Rubano ostie e oggetti sacri. Ma prima insultano la croce

Termoli furto ostieTermoli. Nella Chiesa di San Timoteo, le telecamere interne hanno permesso di risalire a chi qualche giorno fa aveva rubato le ostie, per poi nasconderle in un tombino.
Sono due ragazzi di 18 e 22 anni, già denunciati, che hanno programmato il gesto con attenzione. Prima si sono infilati in chiesa fingendo di pregare. In un secondo momento si sono accaniti contro la croce con parolacce e gesti sacrileghi. “Gesti pesanti […] da configurare persino la scomunica,” assicurano da ambienti ecclesiastici.
Alla fine, il furto.
Date le modalità, non è da nascondere l’utilizzo delle ostie per riti satanici, almeno nelle intenzioni.

***
25 marzo 2013
Messe nere dietro il furto di ostie

Ripresi mentre si esibiscono in gesti volgari contro la Croce

TERMOLI Parolacce e gesti sacrileghi contro la croce, nella chiesa San Timoteo di Termoli. L’ombra dei riti satanici aleggia sul furto di oggetti sacri e delle ostie consacrate, gettate in un tombino e ritrovate dai carabinieri. Per il furto due ragazzi sono stati denunciati, identificati grazie alle telecamere che hanno immortalato le loro gesta sacrileghe. Dalla chiesa i due avevano portato via la pisside e il tabernacolo, ma prima del furto si erano lasciati andare a frasi e gesti che lasciano poco spazio all’immaginazione. A posizionare le telecamere all’interno del luogo sacro il parroco don Benito Giorgetta. L’edificio di culto, infatti, negli ultimi tempi è stato preso di mira diverse volte. I filmati, stavolta, hanno consentito di inchiodare alle proprie responsabilità i due responsabili.

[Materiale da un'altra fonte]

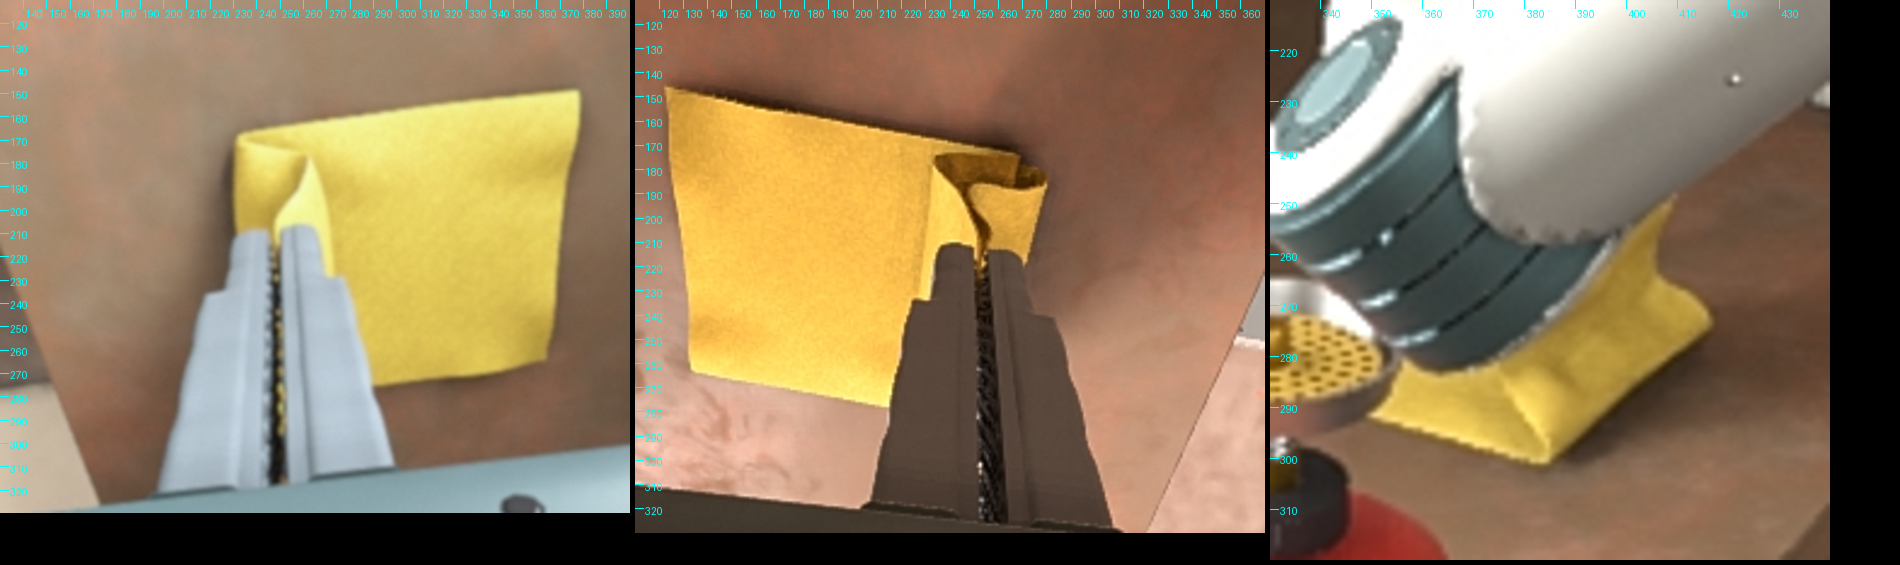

Si tratta di due giovani sbandati del posto. Il loro comportamento ha creato più di qualche sconcerto non solo nell’ambiente cattolico e tra i religiosi termolesi, ma anche tra le forze dell’ordine. Non si esclude, a questo punto, la pista del satanismo per quest’ultima incursione furtiva a San Timoteo. I due, A.M. di 22 anni, e la ragazza E.B. di 18 anni, prima di mettere a segno il colpo hanno atteso diverso tempo all’interno del luogo sacro, perchè affollato, e mèta di un andirivieni di fedeli. Durante la mattinata, la giovane ha anche finto di pregare ma appena rimasti soli si sono scagliati con gesti pesanti contro la croce tali, assicurano da ambienti ecclesiastici, da configurare persino la scomunica. Una vicenda che ha gettato un’ombra sinistra sul gesto, che potrebbe non essere semplicemente legato al mondo della droga e alla necessità di raggranellare qualche soldo per comprare la dose. Il furto è stato compiuto il 21 marzo, che nel calendario satanico corrisponde alla «Seconda notte di Tregenda». Una coincidenza, certo, ma tutt’altro che rassicurante. Don Benito, dal canto suo, ha annunciato l’intenzione di voler incontrare i due ragazzi per discutere con loro su quanto accaduto e cercare di riportare le «pecorele» all’ovile. «Non bisogna condannare a priori», ha detto. Intanto gli inquirenti sono decisi a fare luce sulle reali motivazioni alla base del furto.